Si no de mérito científico, sí de curiosidad puede reputarse el Heráclito y Demócrito de nuestro siglo (1641), [334] diálogos morales que acerca de la nobleza, la riqueza y las Letras dio a la estampa D. Antonio López de Vega, literato lisbonense que vivió en España. Discuten los interlocutores si conviene al filósofo la nobleza y la riqueza y cómo ha de usar de tales ventajas, y, después de repasar a los críticos, gramáticos, poetas, jurisconsultos, historiadores, políticos y astrólogos, estudia las disciplinas que convienen al filósofo, si debe porfiar y si le es lícita la alabanza propia. No empachado de modestia, alardea de menospreciar al «hueco Crítico o Erudito de Boato», que «si escriví con cuydado, i con inteligencia, quiçá no vulgar, de las Materias, Vosotros lo reconoceréis. Verdaderos doctos». En la Biblioteca Nacional se guarda un ms. del mismo autor titulado Paradojas racionales, también en forma de diálogo entre un cortesano y un filósofo. Está fechado en 1655.
En 1728 vieron la luz en Madrid las ridículas Obras históricas, políticas, philosóphicas y morales, del pobre D. Juan de Zabaleta (1627-67) ya coleccionadas. Con la mención basta y aun sobra.
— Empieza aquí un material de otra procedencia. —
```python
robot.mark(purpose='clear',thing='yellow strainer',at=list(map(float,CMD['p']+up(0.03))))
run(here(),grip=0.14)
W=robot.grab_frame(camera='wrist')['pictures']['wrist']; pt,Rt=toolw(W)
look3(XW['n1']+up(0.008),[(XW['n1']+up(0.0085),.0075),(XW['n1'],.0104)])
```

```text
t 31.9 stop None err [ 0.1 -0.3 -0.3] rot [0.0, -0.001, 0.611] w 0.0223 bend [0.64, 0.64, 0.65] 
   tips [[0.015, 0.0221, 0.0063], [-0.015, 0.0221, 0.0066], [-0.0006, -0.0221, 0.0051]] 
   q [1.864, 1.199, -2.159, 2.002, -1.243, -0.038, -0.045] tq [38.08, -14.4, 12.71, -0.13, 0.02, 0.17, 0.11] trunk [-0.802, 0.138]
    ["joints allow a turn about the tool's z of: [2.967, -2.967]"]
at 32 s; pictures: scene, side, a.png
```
No me atrevo a estimar filósofos a los autores de aforismos y máximas, por no representar sino momentos aislados, a veces irreflexivos, sin que la profundidad de algunos pensamientos los eleve sobre el nivel de un humorismo filosófico. Figura en este número Antonio Pérez, el ex-secretario de Estado, cuyos Aforismos (1603) contienen frases ingeniosas revueltas con perogrulladas, cual la de «El amor iguala a todos los estados» o «El amor, enemigo de ceremonias». A imitación de Pérez, el extremeño D. Juan Blázquez Mayoralgo llenó de sentencias, también de desigual mérito, su Perfecta razón de Estado (Méjico, 1646).